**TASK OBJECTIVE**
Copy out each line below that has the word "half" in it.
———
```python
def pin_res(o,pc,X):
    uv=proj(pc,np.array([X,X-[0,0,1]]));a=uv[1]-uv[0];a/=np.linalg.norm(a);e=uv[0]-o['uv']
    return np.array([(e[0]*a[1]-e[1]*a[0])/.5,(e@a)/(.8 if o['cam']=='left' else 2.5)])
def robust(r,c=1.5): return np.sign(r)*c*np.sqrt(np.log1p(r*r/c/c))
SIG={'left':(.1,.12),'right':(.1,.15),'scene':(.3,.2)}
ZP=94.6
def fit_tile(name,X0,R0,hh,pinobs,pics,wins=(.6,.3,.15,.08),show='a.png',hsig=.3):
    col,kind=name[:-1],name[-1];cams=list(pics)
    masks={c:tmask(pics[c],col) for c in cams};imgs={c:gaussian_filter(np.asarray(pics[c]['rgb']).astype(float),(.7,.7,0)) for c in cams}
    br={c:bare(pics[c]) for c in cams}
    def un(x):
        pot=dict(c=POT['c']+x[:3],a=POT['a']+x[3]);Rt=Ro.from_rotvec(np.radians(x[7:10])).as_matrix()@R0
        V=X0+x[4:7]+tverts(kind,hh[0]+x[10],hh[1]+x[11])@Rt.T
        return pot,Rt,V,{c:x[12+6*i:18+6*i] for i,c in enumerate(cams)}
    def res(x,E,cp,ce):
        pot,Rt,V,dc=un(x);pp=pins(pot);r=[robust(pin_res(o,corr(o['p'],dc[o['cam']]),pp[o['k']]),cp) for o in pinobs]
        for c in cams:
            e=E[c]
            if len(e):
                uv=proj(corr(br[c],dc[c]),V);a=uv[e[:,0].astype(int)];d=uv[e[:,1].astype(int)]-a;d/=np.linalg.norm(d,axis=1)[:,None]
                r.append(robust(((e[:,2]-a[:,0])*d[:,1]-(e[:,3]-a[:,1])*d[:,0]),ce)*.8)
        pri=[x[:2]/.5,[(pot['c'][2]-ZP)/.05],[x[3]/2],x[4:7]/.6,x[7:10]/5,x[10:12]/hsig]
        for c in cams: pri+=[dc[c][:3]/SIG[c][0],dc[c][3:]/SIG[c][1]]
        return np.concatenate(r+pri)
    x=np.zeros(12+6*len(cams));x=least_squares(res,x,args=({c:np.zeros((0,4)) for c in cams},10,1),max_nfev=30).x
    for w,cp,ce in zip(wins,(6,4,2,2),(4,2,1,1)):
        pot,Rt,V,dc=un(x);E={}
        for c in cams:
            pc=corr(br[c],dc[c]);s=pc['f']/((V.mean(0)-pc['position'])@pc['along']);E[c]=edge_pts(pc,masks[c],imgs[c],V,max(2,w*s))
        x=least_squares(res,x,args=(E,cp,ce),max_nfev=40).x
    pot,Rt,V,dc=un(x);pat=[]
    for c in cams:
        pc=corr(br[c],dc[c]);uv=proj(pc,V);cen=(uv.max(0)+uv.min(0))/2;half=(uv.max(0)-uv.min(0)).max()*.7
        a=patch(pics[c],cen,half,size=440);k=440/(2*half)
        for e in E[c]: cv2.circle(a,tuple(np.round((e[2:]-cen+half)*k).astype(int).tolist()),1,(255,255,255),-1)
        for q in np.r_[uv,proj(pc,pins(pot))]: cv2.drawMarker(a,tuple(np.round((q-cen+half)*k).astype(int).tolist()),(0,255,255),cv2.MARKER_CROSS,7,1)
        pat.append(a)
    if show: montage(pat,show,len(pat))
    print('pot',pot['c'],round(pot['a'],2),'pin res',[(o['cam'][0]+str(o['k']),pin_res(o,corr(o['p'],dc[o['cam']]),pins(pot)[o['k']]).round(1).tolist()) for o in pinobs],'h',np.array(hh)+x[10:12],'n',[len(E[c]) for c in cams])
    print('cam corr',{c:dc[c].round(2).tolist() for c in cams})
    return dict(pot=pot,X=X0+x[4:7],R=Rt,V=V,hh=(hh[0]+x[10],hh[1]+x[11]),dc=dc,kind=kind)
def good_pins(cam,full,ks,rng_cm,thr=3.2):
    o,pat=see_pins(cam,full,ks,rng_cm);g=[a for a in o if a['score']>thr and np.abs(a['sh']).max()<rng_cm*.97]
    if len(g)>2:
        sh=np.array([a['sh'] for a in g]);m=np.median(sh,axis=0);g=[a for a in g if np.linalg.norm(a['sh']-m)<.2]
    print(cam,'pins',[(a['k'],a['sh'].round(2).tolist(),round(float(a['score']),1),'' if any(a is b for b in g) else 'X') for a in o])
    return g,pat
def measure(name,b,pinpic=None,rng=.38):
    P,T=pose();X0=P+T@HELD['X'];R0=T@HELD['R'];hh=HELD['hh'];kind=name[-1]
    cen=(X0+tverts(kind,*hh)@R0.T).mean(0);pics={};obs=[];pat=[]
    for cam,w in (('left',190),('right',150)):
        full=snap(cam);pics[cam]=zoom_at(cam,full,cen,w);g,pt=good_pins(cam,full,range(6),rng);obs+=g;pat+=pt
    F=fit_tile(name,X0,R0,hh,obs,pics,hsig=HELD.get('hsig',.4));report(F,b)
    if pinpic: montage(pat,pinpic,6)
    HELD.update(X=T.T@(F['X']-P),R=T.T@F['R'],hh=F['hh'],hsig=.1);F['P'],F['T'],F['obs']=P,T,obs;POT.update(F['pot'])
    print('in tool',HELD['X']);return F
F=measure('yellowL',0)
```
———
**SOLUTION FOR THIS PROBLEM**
        pc=corr(br[c],dc[c]);uv=proj(pc,V);cen=(uv.max(0)+uv.min(0))/2;half=(uv.max(0)-uv.min(0)).max()*.7
        a=patch(pics[c],cen,half,size=440);k=440/(2*half)
        for e in E[c]: cv2.circle(a,tuple(np.round((e[2:]-cen+half)*k).astype(int).tolist()),1,(255,255,255),-1)
        for q in np.r_[uv,proj(pc,pins(pot))]: cv2.drawMarker(a,tuple(np.round((q-cen+half)*k).astype(int).tolist()),(0,255,255),cv2.MARKER_CROSS,7,1)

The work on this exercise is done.